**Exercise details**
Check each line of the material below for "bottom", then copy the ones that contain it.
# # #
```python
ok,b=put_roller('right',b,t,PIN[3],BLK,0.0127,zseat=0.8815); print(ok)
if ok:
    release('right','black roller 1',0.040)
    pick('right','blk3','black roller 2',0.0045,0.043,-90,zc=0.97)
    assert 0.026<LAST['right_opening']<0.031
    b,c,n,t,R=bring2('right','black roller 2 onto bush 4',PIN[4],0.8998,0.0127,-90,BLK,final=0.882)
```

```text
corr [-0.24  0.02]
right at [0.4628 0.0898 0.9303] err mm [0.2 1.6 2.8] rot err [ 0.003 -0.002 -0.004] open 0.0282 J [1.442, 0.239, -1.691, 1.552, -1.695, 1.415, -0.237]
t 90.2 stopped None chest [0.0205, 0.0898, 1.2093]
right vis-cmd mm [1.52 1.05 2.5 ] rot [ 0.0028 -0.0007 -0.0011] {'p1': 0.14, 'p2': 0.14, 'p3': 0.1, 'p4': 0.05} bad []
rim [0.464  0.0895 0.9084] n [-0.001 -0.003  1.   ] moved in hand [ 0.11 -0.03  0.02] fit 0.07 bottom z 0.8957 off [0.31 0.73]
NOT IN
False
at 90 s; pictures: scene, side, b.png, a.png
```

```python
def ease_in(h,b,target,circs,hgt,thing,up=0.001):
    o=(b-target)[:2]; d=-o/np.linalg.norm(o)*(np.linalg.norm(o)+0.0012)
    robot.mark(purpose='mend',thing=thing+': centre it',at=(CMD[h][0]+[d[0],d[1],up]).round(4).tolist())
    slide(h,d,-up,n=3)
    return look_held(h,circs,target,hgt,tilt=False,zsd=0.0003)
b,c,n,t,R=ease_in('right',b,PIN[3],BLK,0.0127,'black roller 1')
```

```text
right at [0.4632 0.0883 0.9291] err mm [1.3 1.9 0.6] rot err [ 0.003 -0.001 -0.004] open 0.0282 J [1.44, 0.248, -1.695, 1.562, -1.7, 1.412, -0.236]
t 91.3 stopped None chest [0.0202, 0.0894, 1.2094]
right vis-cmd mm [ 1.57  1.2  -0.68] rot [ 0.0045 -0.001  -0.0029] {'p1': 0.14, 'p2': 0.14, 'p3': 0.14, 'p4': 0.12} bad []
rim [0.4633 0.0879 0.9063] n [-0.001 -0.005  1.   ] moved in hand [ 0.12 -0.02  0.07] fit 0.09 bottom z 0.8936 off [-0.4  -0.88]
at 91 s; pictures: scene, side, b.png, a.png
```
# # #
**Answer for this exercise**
rim [0.464  0.0895 0.9084] n [-0.001 -0.003  1.   ] moved in hand [ 0.11 -0.03  0.02] fit 0.07 bottom z 0.8957 off [0.31 0.73]
rim [0.4633 0.0879 0.9063] n [-0.001 -0.005  1.   ] moved in hand [ 0.12 -0.02  0.07] fit 0.09 bottom z 0.8936 off [-0.4  -0.88]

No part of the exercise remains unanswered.